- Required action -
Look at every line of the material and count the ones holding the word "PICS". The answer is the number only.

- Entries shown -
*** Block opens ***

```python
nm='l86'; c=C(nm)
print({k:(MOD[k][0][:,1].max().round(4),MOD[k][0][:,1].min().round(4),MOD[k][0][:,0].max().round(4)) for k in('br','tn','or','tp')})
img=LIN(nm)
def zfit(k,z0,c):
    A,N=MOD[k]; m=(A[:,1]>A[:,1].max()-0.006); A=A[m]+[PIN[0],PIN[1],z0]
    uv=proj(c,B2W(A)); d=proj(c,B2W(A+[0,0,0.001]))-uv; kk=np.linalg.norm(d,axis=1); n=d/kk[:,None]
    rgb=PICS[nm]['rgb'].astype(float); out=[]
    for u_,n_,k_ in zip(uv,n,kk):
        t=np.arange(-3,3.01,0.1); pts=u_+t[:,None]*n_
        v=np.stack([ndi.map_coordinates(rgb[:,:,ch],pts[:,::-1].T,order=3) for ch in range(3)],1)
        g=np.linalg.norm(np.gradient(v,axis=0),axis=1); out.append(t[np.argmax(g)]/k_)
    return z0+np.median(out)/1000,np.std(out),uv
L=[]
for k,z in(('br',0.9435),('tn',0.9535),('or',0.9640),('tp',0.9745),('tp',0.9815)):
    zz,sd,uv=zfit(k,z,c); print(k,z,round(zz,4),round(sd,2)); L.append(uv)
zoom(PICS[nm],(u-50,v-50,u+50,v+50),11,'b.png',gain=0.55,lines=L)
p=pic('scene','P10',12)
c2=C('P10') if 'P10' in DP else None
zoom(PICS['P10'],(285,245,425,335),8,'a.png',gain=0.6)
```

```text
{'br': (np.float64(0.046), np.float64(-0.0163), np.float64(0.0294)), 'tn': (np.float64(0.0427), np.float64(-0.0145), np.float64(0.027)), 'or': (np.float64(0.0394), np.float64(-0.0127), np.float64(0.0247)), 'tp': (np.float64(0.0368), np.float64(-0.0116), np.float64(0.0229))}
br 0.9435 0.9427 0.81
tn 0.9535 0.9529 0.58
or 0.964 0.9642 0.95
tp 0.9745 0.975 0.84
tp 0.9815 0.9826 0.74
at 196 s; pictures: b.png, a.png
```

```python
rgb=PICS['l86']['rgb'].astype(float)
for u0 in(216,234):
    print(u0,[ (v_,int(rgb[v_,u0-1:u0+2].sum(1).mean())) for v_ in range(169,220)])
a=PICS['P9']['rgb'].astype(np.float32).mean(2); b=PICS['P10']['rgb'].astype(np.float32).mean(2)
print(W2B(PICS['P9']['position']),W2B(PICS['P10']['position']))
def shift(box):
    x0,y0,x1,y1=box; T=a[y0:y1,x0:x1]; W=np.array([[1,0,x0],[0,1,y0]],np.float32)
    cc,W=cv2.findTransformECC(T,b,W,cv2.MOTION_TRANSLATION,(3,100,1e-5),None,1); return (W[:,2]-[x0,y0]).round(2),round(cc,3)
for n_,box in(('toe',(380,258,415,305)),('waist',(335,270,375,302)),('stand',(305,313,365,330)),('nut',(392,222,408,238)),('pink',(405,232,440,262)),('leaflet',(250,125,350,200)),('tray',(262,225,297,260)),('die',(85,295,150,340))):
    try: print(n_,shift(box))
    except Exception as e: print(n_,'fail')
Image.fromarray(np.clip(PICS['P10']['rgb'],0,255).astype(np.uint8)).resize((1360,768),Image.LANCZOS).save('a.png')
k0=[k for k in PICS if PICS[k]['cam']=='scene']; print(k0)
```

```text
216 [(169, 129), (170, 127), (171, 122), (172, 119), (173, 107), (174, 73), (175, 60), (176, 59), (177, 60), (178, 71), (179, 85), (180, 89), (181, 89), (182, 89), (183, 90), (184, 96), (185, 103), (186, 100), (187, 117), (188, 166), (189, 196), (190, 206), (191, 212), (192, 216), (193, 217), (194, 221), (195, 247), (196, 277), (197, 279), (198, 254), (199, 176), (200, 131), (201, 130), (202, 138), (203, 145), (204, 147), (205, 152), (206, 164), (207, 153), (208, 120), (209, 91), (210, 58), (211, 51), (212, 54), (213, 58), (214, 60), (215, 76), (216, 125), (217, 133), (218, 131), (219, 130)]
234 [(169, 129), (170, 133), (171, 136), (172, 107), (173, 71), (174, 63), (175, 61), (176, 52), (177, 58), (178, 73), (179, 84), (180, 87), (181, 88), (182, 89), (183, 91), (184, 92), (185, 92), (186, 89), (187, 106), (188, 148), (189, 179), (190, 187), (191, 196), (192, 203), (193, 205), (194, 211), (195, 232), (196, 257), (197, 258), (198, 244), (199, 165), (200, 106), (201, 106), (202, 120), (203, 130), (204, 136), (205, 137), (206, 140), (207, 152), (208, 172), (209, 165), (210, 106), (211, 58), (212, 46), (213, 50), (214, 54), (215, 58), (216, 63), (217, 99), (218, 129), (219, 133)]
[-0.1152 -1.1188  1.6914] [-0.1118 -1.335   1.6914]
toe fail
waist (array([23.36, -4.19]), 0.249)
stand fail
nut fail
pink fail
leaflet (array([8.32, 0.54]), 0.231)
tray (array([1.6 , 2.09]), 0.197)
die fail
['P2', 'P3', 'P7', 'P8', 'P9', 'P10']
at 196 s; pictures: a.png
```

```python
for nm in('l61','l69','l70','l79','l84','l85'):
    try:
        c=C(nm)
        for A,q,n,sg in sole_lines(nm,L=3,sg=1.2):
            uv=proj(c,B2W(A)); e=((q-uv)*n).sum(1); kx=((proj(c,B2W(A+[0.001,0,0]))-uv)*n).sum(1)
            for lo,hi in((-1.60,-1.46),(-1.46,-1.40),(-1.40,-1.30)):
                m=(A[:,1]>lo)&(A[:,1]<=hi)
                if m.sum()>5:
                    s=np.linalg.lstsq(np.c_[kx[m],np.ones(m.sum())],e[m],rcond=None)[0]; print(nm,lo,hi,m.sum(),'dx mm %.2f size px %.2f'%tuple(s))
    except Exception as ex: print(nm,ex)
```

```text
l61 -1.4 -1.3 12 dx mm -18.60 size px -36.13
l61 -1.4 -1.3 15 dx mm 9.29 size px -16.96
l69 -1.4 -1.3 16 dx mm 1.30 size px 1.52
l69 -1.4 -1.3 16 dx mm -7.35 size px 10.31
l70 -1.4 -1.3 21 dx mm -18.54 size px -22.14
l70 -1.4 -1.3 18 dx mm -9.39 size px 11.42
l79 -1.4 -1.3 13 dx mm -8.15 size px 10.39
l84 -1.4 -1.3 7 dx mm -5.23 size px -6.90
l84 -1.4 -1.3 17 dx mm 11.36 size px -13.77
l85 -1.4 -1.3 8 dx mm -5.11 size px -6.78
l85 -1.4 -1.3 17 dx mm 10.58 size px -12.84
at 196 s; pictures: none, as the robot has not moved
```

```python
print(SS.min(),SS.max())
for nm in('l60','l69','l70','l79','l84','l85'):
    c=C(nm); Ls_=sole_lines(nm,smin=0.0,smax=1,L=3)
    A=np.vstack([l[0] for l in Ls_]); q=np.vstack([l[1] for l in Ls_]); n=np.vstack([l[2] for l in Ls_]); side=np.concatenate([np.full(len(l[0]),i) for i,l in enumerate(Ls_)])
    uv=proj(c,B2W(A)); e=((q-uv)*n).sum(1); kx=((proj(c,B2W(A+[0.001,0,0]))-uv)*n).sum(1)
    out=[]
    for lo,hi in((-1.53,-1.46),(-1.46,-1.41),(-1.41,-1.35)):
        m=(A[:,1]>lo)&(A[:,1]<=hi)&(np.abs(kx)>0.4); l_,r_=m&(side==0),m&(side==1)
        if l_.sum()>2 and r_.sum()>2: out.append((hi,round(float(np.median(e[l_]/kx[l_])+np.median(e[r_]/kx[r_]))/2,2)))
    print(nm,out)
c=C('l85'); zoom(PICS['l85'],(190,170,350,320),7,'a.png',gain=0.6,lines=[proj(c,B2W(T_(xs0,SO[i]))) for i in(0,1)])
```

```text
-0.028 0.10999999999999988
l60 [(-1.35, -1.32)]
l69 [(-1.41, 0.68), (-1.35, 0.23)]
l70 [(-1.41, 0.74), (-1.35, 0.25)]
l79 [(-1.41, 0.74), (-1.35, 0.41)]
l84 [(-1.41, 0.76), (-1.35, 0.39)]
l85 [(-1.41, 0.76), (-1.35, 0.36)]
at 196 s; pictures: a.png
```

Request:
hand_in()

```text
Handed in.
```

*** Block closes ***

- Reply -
9